20 responses

  1. RS
    November 16, 2013

    You didn’t mention Powerpoint! I am an academic and I can no longer imagine speaking to a room full of people without my “slides.” It is actually a lot of fun to work on how they look–it’s a very different kind of work from crafting sentences and it’s nice to move between the two. On the other hand, what it really means is that there’s twice as much work to do. Isn’t that supposed to be the way things are in late consumer capitalism?

    11/20/13
    7:35 am
    Lisa said...

    @RS, That’s a REALLY good point. I often thought that Microsoft could have kicked their dominance into the next century if they had integrated Powerpoint into Outlook, thus allowing for graphic emails. One could argue that Facebook and Twitter are just that, to a very large email alias:). Reply All, indeed.

  2. Sandra
    November 16, 2013

    Love emoticons espeically when texting my grandaughter. But do I need to learn one more thing? Please give me a break. I’m high into learning Google + and I’m just learning it at a snails pace. Now I have to put words to photos?
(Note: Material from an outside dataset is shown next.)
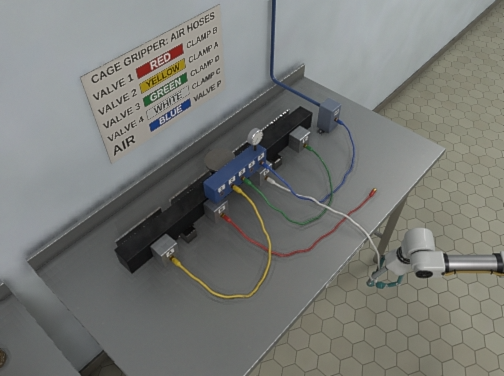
I can do that in Photoshop but could I have a few more hours in the day to join you on the couch and just talk in real time?

    11/20/13
    7:37 am
    Lisa said...

    @Sandra, Couch is free at the moment:).

  3. Tanya
    November 16, 2013

    Just this morning I said that I refuse to figure out emojis! Thinking that my brain can’t take learning yet another new thing! But maybe it’s really my eyes that can’t take squinting at those tiny little things! Whatever it is — next year this time, I’ll probably be using them along with whatever else has come into play since today!

  4. Paula
    November 16, 2013

    Smartphones are very common in Europe, just as in the US. I happily stick to my retro phone (that’s what a good friend called it today, she shrieked when she saw what I was using to call Mr Paula: something that can only call and receive calls and text ascii messages. A mobile phone, not very smart. Being outside the smart-group feels very ok. :-)

  5. Seeker
    November 16, 2013

    I love emoticons, but just know a few….. and it’s enough. I just use them to emphasize the idea.
    Hope you’re having a nice weekend

    xoxo

  6. Flo
    November 16, 2013

    “Now quick, tell your kid to go to art school.”
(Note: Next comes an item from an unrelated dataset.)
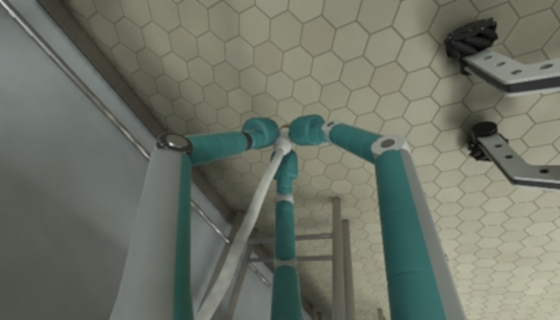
    Aha! I knew it! What timing!

    The universe senseth a vacuum, and provideth!

    http://www.nytimes.com/2013/10/31/education/as-interest-fades-in-the-humanities-colleges-worry.html?pagewanted=1&_r=0

    11/20/13
    7:39 am
    Lisa said...

    @Flo, Uhuh.

  7. Loretta
    November 16, 2013

    Oh dear, I just spent several hours playing with Quozio.

  8. Mary anne
    November 16, 2013

    Guilty of an emoji habit!

  9. Duchesse
    November 16, 2013

    To go to art school to make new more glyph product for the telecoms to market? Or maybe to be truly subversive and make art that is not commodified? I look forward to your continuing exploration of this notion.

  10. Meg
    November 16, 2013

    Well thank GOD. Those of us who went to art school are finally having going against all of that, “You’ll be broke and sad forever,” pay off. Says the lady in charge of that corsage image ;)

    That’s it, Lisa. I’m using my emoji’s to text you now. David never appreciates my cleverness.
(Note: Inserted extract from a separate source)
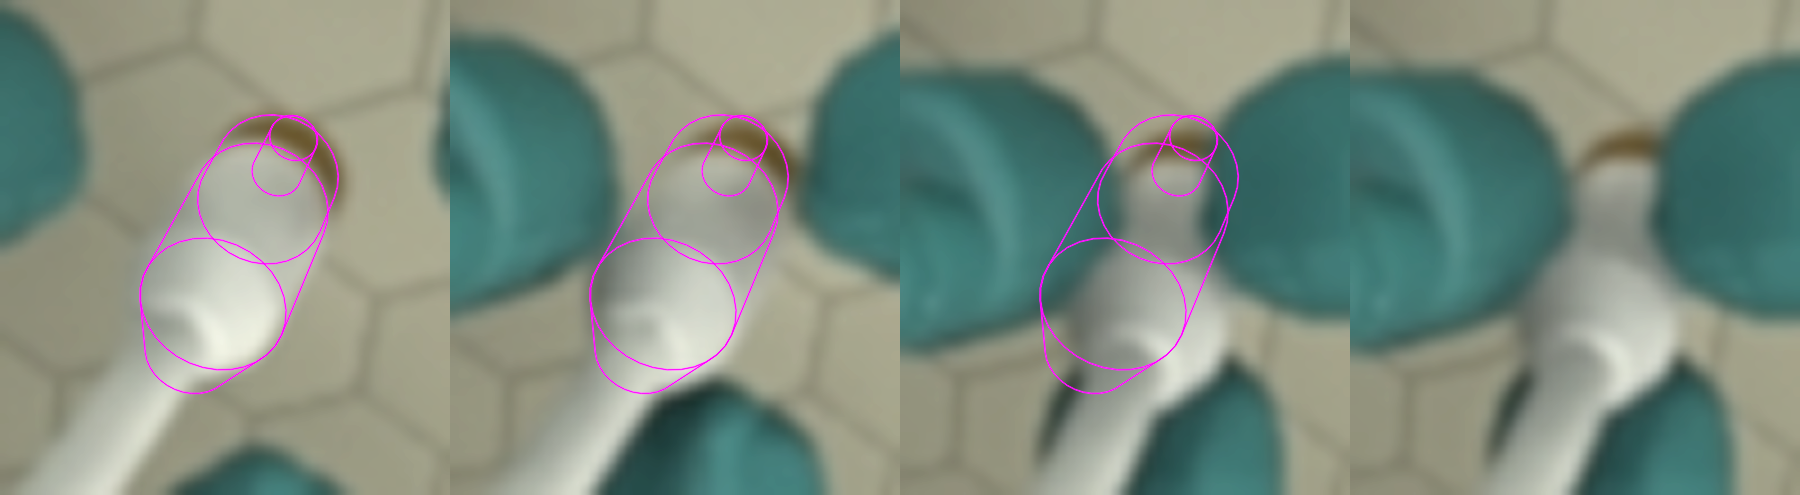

    (Note to @duchesse: both, one presumes, depending on the personality. I’m trained in post modernism, and in the long tradition of rebelling against one’s art teachers, I’m clearly a post post modernist. I like to make money, and reach a lot of people, so my subversiveness isn’t wasted. One assumes my kids will do something naked and indecipherable. All as it should be.)

    11/20/13
    7:40 am
    Lisa said...

    @Meg, What Meg said. Art is often subversive in ways we don’t intend or understand.

  11. mette
    November 16, 2013

    Your first picture is fascinating. Never seen so many small pictures, emojis.
    I only have a few of them in my ” toys ” and try to use them sparingly.
    Ok for the kids, though the skill of writing real words, sentences, paragraphs, real text, narrows.
    The way we speak and write is on a move all the time.
    When I listen e.g. to a radio program c. 10 years back, the way the people talk in it, sounds s o ridiculous.
    It is good to read a good book every now and then ( trying to motivate myself here too ).

  12. Mary Jo
    November 16, 2013

    I love that you took the time to break this down intellectually Lisa. Another good reason for me not feel so bad about spending less time on social media.

  13. Roseag
    November 17, 2013

    Combining words &images seems to be a good sales device. It lets the reader be lazy. I worry about a generation that has been spoon-fed a world where nothing is more than a glance or a click away.

  14. Eleanorjane
    November 17, 2013

    I think it depends on lots of things…

    * How good a reader you are
    * What type of learner you are i.e. visual, aural etc.
    * What medium you’re consuming or communicating in

    I think it’s kind of horses for courses, but I’d like to ensure that kids can read well enough to let a novel become like a film in their heads.

    11/20/13
    7:41 am
    Lisa said...

    @Eleanorjane, Yes, clearly different people absorb information differently. I wonder how long us wordies will play such a large part in society though.

  15. Leslie
    November 17, 2013

    For the most part, I find emoji’s a bit too precious. I am charmed by well done emoji collages though.